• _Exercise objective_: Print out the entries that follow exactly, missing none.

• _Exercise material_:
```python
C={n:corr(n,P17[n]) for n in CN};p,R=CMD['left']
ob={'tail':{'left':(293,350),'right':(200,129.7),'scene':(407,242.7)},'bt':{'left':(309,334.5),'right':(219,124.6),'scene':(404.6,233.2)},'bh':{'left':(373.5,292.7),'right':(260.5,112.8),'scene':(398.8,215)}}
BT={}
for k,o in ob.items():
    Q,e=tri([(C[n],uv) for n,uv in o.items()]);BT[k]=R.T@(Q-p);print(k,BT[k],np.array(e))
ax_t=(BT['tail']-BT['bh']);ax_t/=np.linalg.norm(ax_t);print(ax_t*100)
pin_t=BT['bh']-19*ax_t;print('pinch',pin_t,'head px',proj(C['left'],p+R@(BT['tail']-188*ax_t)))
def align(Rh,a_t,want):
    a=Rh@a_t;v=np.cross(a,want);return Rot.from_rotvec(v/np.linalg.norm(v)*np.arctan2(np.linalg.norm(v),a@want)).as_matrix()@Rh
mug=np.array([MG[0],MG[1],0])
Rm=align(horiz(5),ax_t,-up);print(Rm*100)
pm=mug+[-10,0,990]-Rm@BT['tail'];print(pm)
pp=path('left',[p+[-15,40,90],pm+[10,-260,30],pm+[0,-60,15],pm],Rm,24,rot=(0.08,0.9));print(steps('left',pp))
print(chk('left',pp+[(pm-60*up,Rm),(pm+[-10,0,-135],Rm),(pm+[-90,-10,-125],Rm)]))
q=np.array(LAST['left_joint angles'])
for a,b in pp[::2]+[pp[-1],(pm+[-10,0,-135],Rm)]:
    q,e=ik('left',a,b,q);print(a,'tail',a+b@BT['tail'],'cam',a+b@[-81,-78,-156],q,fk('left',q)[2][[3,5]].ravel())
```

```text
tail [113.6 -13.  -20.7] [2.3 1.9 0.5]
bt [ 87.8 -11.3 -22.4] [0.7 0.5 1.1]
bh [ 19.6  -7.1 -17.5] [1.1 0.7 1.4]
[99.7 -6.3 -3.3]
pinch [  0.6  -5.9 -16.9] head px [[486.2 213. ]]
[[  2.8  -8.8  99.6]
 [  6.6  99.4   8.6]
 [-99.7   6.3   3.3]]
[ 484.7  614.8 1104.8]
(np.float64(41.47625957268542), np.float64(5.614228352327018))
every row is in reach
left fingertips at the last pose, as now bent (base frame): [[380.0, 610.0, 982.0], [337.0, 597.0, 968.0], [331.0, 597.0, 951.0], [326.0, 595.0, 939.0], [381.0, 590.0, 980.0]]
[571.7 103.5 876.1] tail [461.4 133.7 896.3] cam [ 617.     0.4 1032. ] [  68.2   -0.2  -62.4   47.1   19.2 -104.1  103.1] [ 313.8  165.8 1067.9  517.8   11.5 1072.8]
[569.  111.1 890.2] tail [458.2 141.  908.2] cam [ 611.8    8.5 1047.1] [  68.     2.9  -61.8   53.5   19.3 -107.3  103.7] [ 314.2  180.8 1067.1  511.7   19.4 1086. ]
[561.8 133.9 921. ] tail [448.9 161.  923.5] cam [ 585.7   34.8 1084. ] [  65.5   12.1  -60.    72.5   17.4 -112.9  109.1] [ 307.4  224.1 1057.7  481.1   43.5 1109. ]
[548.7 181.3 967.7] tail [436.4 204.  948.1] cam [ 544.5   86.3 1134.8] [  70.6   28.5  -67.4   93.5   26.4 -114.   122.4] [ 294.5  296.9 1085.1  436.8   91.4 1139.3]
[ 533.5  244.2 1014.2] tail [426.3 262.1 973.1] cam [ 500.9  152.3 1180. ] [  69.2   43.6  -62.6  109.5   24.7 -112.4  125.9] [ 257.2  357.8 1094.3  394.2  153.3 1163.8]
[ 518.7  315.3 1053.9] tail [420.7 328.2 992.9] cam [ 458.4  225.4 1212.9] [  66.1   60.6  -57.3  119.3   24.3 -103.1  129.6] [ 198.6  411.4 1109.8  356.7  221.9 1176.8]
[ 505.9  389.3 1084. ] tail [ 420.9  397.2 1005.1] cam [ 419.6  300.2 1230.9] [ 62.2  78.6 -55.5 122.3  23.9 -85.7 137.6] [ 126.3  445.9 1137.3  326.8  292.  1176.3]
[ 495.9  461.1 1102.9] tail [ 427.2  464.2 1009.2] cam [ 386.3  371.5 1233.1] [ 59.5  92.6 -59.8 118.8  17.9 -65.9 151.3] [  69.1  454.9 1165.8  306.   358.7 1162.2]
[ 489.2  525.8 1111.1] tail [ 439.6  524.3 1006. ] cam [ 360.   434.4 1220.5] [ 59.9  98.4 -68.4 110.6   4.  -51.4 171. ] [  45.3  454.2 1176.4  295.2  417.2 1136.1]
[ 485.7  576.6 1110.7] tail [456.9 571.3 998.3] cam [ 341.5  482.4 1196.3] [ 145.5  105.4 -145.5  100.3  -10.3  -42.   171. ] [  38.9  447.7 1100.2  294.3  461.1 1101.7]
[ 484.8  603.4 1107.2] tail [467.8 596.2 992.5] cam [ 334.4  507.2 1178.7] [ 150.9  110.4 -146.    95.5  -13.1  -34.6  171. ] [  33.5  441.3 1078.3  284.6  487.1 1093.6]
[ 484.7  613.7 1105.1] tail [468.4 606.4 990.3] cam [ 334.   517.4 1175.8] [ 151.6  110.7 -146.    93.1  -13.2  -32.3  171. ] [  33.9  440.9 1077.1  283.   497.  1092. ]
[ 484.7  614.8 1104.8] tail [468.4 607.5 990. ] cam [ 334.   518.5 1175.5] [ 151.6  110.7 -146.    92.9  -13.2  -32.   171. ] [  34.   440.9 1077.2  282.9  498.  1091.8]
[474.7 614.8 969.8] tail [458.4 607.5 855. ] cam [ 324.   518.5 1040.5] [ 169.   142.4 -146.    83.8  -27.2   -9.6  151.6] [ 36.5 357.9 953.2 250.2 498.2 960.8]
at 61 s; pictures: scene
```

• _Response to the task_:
```python
C={n:corr(n,P17[n]) for n in CN};p,R=CMD['left']
ob={'tail':{'left':(293,350),'right':(200,129.7),'scene':(407,242.7)},'bt':{'left':(309,334.5),'right':(219,124.6),'scene':(404.6,233.2)},'bh':{'left':(373.5,292.7),'right':(260.5,112.8),'scene':(398.8,215)}}
BT={}
for k,o in ob.items():
    Q,e=tri([(C[n],uv) for n,uv in o.items()]);BT[k]=R.T@(Q-p);print(k,BT[k],np.array(e))
ax_t=(BT['tail']-BT['bh']);ax_t/=np.linalg.norm(ax_t);print(ax_t*100)
pin_t=BT['bh']-19*ax_t;print('pinch',pin_t,'head px',proj(C['left'],p+R@(BT['tail']-188*ax_t)))
def align(Rh,a_t,want):
    a=Rh@a_t;v=np.cross(a,want);return Rot.from_rotvec(v/np.linalg.norm(v)*np.arctan2(np.linalg.norm(v),a@want)).as_matrix()@Rh
mug=np.array([MG[0],MG[1],0])
Rm=align(horiz(5),ax_t,-up);print(Rm*100)
pm=mug+[-10,0,990]-Rm@BT['tail'];print(pm)
pp=path('left',[p+[-15,40,90],pm+[10,-260,30],pm+[0,-60,15],pm],Rm,24,rot=(0.08,0.9));print(steps('left',pp))
print(chk('left',pp+[(pm-60*up,Rm),(pm+[-10,0,-135],Rm),(pm+[-90,-10,-125],Rm)]))
q=np.array(LAST['left_joint angles'])
for a,b in pp[::2]+[pp[-1],(pm+[-10,0,-135],Rm)]:
    q,e=ik('left',a,b,q);print(a,'tail',a+b@BT['tail'],'cam',a+b@[-81,-78,-156],q,fk('left',q)[2][[3,5]].ravel())
```

```text
tail [113.6 -13.  -20.7] [2.3 1.9 0.5]
bt [ 87.8 -11.3 -22.4] [0.7 0.5 1.1]
bh [ 19.6  -7.1 -17.5] [1.1 0.7 1.4]
[99.7 -6.3 -3.3]
pinch [  0.6  -5.9 -16.9] head px [[486.2 213. ]]
[[  2.8  -8.8  99.6]
 [  6.6  99.4   8.6]
 [-99.7   6.3   3.3]]
[ 484.7  614.8 1104.8]
(np.float64(41.47625957268542), np.float64(5.614228352327018))
every row is in reach
left fingertips at the last pose, as now bent (base frame): [[380.0, 610.0, 982.0], [337.0, 597.0, 968.0], [331.0, 597.0, 951.0], [326.0, 595.0, 939.0], [381.0, 590.0, 980.0]]
[571.7 103.5 876.1] tail [461.4 133.7 896.3] cam [ 617.     0.4 1032. ] [  68.2   -0.2  -62.4   47.1   19.2 -104.1  103.1] [ 313.8  165.8 1067.9  517.8   11.5 1072.8]
[569.  111.1 890.2] tail [458.2 141.  908.2] cam [ 611.8    8.5 1047.1] [  68.     2.9  -61.8   53.5   19.3 -107.3  103.7] [ 314.2  180.8 1067.1  511.7   19.4 1086. ]
[561.8 133.9 921. ] tail [448.9 161.  923.5] cam [ 585.7   34.8 1084. ] [  65.5   12.1  -60.    72.5   17.4 -112.9  109.1] [ 307.4  224.1 1057.7  481.1   43.5 1109. ]
[548.7 181.3 967.7] tail [436.4 204.  948.1] cam [ 544.5   86.3 1134.8] [  70.6   28.5  -67.4   93.5   26.4 -114.   122.4] [ 294.5  296.9 1085.1  436.8   91.4 1139.3]
[ 533.5  244.2 1014.2] tail [426.3 262.1 973.1] cam [ 500.9  152.3 1180. ] [  69.2   43.6  -62.6  109.5   24.7 -112.4  125.9] [ 257.2  357.8 1094.3  394.2  153.3 1163.8]
[ 518.7  315.3 1053.9] tail [420.7 328.2 992.9] cam [ 458.4  225.4 1212.9] [  66.1   60.6  -57.3  119.3   24.3 -103.1  129.6] [ 198.6  411.4 1109.8  356.7  221.9 1176.8]
[ 505.9  389.3 1084. ] tail [ 420.9  397.2 1005.1] cam [ 419.6  300.2 1230.9] [ 62.2  78.6 -55.5 122.3  23.9 -85.7 137.6] [ 126.3  445.9 1137.3  326.8  292.  1176.3]
[ 495.9  461.1 1102.9] tail [ 427.2  464.2 1009.2] cam [ 386.3  371.5 1233.1] [ 59.5  92.6 -59.8 118.8  17.9 -65.9 151.3] [  69.1  454.9 1165.8  306.   358.7 1162.2]
[ 489.2  525.8 1111.1] tail [ 439.6  524.3 1006. ] cam [ 360.   434.4 1220.5] [ 59.9  98.4 -68.4 110.6   4.  -51.4 171. ] [  45.3  454.2 1176.4  295.2  417.2 1136.1]
[ 485.7  576.6 1110.7] tail [456.9 571.3 998.3] cam [ 341.5  482.4 1196.3] [ 145.5  105.4 -145.5  100.3  -10.3  -42.   171. ] [  38.9  447.7 1100.2  294.3  461.1 1101.7]
[ 484.8  603.4 1107.2] tail [467.8 596.2 992.5] cam [ 334.4  507.2 1178.7] [ 150.9  110.4 -146.    95.5  -13.1  -34.6  171. ] [  33.5  441.3 1078.3  284.6  487.1 1093.6]
[ 484.7  613.7 1105.1] tail [468.4 606.4 990.3] cam [ 334.   517.4 1175.8] [ 151.6  110.7 -146.    93.1  -13.2  -32.3  171. ] [  33.9  440.9 1077.1  283.   497.  1092. ]
[ 484.7  614.8 1104.8] tail [468.4 607.5 990. ] cam [ 334.   518.5 1175.5] [ 151.6  110.7 -146.    92.9  -13.2  -32.   171. ] [  34.   440.9 1077.2  282.9  498.  1091.8]
[474.7 614.8 969.8] tail [458.4 607.5 855. ] cam [ 324.   518.5 1040.5] [ 169.   142.4 -146.    83.8  -27.2   -9.6  151.6] [ 36.5 357.9 953.2 250.2 498.2 960.8]
at 61 s; pictures: scene
```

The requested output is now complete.